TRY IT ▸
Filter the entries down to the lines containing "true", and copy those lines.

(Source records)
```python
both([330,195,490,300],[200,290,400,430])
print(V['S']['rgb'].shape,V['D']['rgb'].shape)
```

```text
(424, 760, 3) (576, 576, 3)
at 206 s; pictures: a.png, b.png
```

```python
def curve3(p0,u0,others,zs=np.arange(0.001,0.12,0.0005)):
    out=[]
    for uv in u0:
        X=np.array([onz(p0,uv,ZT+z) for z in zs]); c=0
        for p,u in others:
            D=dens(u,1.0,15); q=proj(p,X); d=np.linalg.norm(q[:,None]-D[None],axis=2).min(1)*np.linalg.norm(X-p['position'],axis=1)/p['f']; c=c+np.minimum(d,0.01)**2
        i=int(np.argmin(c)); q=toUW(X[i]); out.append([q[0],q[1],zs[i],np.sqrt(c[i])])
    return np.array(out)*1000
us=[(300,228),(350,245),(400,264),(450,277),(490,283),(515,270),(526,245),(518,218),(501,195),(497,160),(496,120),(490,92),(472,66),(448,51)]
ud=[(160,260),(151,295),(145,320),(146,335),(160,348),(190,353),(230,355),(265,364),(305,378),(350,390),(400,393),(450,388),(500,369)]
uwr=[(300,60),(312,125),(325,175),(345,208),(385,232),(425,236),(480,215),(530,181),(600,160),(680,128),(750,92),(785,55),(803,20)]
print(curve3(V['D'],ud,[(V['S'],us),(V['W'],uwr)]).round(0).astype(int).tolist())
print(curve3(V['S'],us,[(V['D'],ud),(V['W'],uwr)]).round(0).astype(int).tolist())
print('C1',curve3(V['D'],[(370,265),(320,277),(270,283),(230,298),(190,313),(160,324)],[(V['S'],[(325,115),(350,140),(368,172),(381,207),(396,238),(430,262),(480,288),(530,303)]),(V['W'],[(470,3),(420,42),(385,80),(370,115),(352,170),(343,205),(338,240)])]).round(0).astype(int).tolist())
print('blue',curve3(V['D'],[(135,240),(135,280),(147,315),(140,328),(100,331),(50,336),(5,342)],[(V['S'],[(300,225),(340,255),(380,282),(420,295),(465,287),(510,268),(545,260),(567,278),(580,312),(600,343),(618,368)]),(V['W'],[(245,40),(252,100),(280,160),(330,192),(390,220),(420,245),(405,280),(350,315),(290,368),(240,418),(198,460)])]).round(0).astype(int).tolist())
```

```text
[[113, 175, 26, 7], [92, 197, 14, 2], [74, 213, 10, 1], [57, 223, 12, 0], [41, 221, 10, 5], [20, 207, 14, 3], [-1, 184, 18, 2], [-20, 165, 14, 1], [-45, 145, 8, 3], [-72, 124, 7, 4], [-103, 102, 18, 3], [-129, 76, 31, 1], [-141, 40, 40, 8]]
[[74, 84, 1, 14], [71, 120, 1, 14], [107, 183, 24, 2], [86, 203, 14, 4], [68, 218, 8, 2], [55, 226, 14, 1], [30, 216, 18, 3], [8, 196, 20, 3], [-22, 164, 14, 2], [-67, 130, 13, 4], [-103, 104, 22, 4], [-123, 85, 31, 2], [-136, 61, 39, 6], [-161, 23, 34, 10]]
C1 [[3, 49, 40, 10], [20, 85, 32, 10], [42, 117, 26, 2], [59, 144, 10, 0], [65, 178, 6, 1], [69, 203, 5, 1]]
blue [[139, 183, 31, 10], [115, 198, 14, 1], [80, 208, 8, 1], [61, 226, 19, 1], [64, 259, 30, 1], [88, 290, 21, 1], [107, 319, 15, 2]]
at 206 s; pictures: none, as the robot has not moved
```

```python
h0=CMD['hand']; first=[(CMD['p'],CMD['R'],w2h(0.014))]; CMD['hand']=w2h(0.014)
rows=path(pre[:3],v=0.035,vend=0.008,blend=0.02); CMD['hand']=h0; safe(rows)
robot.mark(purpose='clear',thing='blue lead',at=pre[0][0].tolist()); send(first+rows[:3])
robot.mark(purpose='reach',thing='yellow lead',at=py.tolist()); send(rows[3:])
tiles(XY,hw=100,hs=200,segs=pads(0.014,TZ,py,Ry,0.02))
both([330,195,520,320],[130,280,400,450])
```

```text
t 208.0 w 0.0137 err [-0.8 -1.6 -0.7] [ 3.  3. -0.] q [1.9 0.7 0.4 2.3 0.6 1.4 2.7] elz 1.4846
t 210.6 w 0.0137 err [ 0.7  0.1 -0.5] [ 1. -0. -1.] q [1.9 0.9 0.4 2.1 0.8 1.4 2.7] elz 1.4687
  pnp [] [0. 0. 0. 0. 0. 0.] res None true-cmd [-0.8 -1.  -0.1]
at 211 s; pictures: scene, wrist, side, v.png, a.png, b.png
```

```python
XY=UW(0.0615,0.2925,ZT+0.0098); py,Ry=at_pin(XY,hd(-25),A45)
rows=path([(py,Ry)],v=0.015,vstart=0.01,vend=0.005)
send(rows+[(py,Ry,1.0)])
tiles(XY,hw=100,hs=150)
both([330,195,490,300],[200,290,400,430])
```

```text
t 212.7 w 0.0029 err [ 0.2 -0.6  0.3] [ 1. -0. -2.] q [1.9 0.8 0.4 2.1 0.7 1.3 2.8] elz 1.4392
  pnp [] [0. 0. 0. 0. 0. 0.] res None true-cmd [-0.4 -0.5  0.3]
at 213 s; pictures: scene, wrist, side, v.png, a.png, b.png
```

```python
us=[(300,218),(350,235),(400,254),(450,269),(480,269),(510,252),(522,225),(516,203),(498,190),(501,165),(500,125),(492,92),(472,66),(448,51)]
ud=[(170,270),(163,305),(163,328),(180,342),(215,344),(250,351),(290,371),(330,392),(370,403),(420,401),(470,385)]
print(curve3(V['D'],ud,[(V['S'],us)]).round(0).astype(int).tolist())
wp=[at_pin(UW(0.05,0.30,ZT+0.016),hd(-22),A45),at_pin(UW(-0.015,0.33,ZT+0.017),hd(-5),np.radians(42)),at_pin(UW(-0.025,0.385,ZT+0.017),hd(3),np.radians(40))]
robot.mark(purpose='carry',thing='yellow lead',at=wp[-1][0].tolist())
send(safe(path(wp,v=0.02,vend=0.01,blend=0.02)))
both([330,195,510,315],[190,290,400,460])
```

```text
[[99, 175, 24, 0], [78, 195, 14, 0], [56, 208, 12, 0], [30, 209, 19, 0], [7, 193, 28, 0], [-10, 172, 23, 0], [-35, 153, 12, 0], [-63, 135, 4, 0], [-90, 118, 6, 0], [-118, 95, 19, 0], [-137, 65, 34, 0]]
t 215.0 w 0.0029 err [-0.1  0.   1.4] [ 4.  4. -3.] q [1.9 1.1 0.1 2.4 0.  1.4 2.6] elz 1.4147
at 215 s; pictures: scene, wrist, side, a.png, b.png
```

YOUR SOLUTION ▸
  pnp [] [0. 0. 0. 0. 0. 0.] res None true-cmd [-0.8 -1.  -0.1]
  pnp [] [0. 0. 0. 0. 0. 0.] res None true-cmd [-0.4 -0.5  0.3]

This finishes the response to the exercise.